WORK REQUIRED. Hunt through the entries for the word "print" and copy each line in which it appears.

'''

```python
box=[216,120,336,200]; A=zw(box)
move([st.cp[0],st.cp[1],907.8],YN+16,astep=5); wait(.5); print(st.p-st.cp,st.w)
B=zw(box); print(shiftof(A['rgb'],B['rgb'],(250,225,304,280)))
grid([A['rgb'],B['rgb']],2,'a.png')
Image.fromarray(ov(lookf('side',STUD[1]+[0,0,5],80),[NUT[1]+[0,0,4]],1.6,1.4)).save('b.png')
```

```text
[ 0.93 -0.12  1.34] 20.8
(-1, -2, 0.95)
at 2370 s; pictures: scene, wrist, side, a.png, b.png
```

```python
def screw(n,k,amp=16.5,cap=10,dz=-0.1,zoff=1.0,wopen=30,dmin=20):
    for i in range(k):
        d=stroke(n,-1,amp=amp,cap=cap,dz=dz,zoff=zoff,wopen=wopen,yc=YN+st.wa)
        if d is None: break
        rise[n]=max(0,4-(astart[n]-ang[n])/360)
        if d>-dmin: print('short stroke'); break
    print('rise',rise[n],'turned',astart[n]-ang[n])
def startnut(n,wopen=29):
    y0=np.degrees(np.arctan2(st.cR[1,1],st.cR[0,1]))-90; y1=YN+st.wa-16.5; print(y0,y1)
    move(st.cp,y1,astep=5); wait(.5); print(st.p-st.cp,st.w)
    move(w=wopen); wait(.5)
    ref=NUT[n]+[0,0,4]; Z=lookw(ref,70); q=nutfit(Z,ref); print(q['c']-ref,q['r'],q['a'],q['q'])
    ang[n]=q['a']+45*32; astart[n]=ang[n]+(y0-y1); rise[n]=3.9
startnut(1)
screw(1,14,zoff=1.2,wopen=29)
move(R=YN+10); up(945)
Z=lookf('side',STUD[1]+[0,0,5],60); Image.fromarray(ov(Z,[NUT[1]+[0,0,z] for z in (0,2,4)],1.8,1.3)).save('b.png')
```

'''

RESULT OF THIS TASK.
move([st.cp[0],st.cp[1],907.8],YN+16,astep=5); wait(.5); print(st.p-st.cp,st.w)
B=zw(box); print(shiftof(A['rgb'],B['rgb'],(250,225,304,280)))
        if d>-dmin: print('short stroke'); break
    print('rise',rise[n],'turned',astart[n]-ang[n])
    y0=np.degrees(np.arctan2(st.cR[1,1],st.cR[0,1]))-90; y1=YN+st.wa-16.5; print(y0,y1)
    move(st.cp,y1,astep=5); wait(.5); print(st.p-st.cp,st.w)
    ref=NUT[n]+[0,0,4]; Z=lookw(ref,70); q=nutfit(Z,ref); print(q['c']-ref,q['r'],q['a'],q['q'])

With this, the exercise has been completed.